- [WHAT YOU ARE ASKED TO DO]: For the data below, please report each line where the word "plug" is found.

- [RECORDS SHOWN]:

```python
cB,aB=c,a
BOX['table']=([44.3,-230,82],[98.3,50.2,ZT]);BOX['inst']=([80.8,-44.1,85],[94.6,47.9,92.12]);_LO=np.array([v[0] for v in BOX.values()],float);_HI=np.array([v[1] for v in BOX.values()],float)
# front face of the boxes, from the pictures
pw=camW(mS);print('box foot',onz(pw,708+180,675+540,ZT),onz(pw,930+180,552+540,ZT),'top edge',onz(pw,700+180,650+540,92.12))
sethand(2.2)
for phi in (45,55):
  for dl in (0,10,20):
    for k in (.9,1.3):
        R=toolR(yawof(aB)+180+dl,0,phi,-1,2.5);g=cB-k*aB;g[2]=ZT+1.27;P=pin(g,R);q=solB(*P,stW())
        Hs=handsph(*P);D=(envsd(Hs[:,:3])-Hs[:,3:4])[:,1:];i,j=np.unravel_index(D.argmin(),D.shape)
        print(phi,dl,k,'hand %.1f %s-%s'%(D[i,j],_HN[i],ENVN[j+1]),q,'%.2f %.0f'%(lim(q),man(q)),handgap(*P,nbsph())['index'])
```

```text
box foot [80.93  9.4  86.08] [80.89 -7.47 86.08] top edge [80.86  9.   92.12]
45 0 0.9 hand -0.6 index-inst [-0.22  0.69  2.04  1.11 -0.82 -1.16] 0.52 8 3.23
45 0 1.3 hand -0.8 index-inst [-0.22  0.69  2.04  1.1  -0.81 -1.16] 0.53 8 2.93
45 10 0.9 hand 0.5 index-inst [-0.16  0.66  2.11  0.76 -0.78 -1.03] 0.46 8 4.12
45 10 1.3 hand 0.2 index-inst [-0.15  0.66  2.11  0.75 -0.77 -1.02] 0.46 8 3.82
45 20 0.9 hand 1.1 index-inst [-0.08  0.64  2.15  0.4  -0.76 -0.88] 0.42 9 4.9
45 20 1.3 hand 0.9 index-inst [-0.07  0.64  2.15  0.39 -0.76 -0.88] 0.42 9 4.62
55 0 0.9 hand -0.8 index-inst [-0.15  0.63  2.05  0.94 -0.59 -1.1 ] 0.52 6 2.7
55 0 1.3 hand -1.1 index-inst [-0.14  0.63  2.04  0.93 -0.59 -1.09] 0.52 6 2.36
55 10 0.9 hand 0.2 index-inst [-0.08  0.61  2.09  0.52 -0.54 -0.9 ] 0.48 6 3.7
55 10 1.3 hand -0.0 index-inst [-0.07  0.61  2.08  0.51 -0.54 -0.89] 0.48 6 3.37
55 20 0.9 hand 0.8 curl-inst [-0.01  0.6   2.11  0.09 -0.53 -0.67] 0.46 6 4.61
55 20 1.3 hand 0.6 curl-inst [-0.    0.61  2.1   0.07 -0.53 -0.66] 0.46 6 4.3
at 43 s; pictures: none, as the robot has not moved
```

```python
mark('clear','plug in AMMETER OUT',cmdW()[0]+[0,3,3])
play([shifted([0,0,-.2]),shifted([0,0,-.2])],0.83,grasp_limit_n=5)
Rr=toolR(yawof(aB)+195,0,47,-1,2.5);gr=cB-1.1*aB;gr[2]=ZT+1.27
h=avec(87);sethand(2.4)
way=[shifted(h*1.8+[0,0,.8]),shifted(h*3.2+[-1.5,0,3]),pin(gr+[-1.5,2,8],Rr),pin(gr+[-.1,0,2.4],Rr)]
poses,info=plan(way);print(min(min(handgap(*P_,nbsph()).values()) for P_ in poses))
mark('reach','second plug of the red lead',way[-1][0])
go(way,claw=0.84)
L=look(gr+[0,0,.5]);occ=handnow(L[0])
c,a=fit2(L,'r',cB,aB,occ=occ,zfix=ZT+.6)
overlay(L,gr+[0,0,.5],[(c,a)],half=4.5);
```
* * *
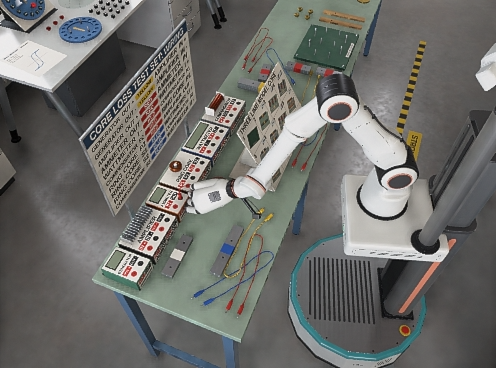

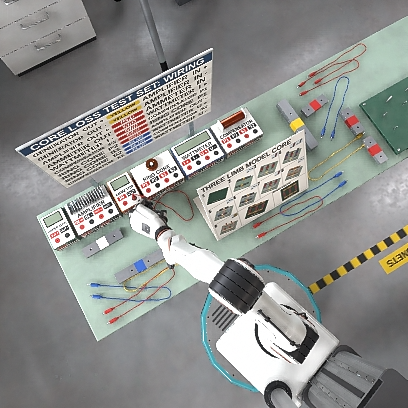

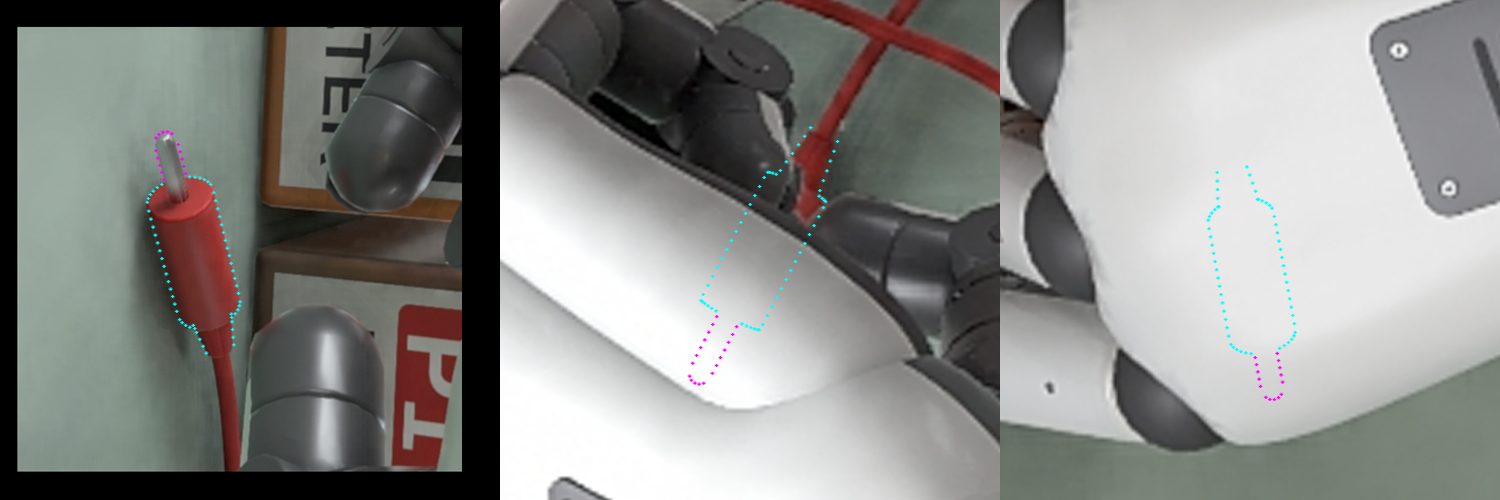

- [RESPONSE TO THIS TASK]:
mark('clear','plug in AMMETER OUT',cmdW()[0]+[0,3,3])
mark('reach','second plug of the red lead',way[-1][0])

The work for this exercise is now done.